Background: While there are well-established treatments for post-traumatic stress disorder (PTSD), these interventions appear to be less effective for individuals with comorbid borderline personality disorder (BPD) symptoms. Dialectical Behavior Therapy (DBT) for PTSD and DBT Prolonged Exposure (PE) are both effective interventions for treating these patients, but a comprehensive analysis evaluating the efficacy of these two interventions is lacking.Objective: To determine the effect sizes of PTSD-specific DBT treatments.Methods: We conducted a systematic review and pre-registered meta-analysis of the DBT literature for treating PTSD (osf.io/62rfq). Eligible trials and treatment evaluations published before September 2023 were searched in SCOPUS, PubMed, and the Cochrane Library databases.

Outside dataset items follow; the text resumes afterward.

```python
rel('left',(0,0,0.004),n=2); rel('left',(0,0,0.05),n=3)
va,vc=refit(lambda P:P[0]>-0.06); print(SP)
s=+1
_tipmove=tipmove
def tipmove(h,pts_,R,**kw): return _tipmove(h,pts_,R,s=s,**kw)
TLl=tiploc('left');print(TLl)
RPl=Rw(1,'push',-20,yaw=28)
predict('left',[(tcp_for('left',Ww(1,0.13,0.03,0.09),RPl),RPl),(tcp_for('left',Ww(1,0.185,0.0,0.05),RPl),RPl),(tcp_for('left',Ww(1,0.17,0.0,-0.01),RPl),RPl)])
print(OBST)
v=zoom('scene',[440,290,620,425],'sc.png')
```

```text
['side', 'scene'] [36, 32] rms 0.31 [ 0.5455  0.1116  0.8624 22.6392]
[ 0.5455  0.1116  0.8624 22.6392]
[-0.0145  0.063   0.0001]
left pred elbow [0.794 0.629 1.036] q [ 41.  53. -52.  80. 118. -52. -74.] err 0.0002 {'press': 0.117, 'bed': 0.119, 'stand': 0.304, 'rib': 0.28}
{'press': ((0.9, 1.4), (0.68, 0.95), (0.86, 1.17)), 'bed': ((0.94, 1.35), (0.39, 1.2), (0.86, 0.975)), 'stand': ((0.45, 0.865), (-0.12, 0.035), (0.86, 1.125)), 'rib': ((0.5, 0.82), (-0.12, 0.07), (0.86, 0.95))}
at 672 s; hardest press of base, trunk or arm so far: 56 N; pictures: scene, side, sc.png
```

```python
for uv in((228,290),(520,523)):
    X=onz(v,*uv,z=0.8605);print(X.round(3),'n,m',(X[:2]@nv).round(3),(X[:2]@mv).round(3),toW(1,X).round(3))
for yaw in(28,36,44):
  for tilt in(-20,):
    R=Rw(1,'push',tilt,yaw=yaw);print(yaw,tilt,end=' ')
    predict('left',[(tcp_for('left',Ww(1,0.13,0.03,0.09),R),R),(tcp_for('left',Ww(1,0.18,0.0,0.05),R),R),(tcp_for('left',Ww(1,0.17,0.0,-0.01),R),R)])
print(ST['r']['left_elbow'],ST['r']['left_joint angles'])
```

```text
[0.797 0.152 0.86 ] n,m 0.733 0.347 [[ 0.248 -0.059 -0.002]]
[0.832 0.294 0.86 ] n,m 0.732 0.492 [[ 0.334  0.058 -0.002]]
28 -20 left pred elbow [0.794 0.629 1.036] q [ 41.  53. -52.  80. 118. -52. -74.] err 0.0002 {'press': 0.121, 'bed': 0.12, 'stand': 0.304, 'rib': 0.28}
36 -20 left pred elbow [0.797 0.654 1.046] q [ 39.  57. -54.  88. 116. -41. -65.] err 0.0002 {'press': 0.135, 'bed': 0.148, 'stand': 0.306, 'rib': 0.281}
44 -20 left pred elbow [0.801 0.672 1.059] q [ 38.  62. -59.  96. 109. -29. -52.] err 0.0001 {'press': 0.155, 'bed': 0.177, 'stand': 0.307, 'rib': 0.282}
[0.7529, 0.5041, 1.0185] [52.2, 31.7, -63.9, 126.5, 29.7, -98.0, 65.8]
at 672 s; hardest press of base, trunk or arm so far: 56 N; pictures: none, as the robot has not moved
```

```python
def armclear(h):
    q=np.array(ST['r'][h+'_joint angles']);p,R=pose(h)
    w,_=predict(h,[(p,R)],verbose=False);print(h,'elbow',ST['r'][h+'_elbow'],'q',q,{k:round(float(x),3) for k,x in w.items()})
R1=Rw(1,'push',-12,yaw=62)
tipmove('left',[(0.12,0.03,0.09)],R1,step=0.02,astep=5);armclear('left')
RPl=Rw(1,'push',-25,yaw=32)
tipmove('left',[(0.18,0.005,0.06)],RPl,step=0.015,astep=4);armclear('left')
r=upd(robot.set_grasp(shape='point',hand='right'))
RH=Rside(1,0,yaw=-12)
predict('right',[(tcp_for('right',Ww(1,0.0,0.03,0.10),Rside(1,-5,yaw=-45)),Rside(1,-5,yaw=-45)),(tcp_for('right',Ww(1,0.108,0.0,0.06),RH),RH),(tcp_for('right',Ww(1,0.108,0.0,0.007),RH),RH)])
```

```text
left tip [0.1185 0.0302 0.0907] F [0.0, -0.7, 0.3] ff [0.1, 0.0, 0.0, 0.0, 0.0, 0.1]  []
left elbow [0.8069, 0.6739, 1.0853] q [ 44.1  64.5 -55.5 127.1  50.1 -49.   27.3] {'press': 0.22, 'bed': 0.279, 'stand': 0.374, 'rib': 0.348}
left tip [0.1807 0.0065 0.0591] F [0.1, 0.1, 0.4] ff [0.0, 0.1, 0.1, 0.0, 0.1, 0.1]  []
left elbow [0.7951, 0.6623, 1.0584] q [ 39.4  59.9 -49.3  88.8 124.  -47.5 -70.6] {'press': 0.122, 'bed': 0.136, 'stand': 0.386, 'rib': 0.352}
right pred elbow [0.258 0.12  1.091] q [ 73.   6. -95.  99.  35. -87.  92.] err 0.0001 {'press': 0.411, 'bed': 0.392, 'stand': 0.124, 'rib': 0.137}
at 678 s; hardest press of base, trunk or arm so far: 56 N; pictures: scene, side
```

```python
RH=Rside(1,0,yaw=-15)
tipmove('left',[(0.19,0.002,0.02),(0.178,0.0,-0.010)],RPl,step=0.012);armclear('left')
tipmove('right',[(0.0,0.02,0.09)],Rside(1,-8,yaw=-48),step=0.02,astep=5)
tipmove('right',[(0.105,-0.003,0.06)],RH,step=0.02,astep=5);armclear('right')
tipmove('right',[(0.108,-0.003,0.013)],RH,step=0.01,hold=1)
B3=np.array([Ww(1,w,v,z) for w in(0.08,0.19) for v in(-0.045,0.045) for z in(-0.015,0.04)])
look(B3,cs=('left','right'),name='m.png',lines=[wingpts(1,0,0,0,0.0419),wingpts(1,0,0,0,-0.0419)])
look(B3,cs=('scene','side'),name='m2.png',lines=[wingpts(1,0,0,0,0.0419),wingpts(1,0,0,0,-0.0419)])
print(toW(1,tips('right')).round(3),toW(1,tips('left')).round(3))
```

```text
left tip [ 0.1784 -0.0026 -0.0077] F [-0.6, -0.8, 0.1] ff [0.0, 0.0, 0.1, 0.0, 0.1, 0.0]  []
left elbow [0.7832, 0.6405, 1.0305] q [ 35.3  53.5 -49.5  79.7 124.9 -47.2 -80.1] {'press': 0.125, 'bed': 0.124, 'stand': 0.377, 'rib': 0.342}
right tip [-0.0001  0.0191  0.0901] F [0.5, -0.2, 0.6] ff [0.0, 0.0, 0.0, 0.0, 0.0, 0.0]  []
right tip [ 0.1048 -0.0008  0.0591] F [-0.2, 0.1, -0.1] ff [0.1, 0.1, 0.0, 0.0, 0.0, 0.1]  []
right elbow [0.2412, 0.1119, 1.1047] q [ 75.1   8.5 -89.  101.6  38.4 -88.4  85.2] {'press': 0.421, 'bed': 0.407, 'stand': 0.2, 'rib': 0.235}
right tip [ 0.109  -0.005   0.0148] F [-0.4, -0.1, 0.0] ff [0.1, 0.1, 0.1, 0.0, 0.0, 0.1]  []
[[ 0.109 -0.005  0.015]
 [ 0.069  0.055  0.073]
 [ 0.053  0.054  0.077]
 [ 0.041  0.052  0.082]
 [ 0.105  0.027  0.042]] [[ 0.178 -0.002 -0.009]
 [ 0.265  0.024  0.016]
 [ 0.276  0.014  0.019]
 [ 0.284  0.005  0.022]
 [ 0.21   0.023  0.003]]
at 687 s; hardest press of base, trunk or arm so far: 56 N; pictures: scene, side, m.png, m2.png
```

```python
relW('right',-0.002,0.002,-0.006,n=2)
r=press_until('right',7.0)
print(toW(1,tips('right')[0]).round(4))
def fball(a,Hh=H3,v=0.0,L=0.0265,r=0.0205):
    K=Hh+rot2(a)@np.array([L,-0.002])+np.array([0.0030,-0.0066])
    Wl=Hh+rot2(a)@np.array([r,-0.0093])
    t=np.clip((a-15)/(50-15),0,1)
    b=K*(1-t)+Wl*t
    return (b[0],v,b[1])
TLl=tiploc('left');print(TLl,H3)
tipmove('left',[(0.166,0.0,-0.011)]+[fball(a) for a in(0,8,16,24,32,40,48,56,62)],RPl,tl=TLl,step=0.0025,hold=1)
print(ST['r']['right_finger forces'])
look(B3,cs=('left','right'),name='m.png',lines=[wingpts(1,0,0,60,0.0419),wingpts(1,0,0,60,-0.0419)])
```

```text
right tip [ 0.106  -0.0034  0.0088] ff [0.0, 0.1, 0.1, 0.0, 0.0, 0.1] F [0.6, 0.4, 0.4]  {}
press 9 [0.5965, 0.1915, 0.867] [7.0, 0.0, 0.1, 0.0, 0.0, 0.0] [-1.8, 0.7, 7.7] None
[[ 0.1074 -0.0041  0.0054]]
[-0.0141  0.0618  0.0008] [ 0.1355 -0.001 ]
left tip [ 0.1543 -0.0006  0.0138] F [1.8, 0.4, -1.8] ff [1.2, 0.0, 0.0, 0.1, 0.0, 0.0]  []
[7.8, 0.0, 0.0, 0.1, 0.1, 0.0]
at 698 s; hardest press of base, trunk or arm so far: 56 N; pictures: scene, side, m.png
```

Thirteen articles were identified, and data were extracted for primary (PTSD symptoms) and secondary outcomes (BPD, depression, dissociation, non-suicidal self-injury [NSSI]). Treatment effects were calculated for randomised controlled trials, controlled clinical trials, and pre-post evaluations.Results: Overall, the studies involved 663 participants. Compared with control groups, PTSD-specific DBT treatments showed moderate effects in reducing PTSD symptom severity g = -0.69 (95% CI -1.03 to -0.34, p < .001) and depression g = -0.62 (95% CI -1.13 to -0.12, p = .016). Moreover, the pre-post changes showed an overall effect size for dissociative symptoms of g = -0.72 (95% CI -1.05 to -0.40, p < .001), for BPD-associated symptoms of g = -0.82 (95% CI -1.06 to -0.59, p < .001), and for NSSI frequency (g = -0.70, 95% CI -1.12 to -0.28, p = .001).Conclusions: Based on the results of our meta-analysis, DBT-PTSD and DBT PE were effective in reducing PTSD symptom severity and comorbid depressive symptoms. Further research on stage-based treatments should focus on systematically assessing NSSI, BPD symptoms, and suicidality.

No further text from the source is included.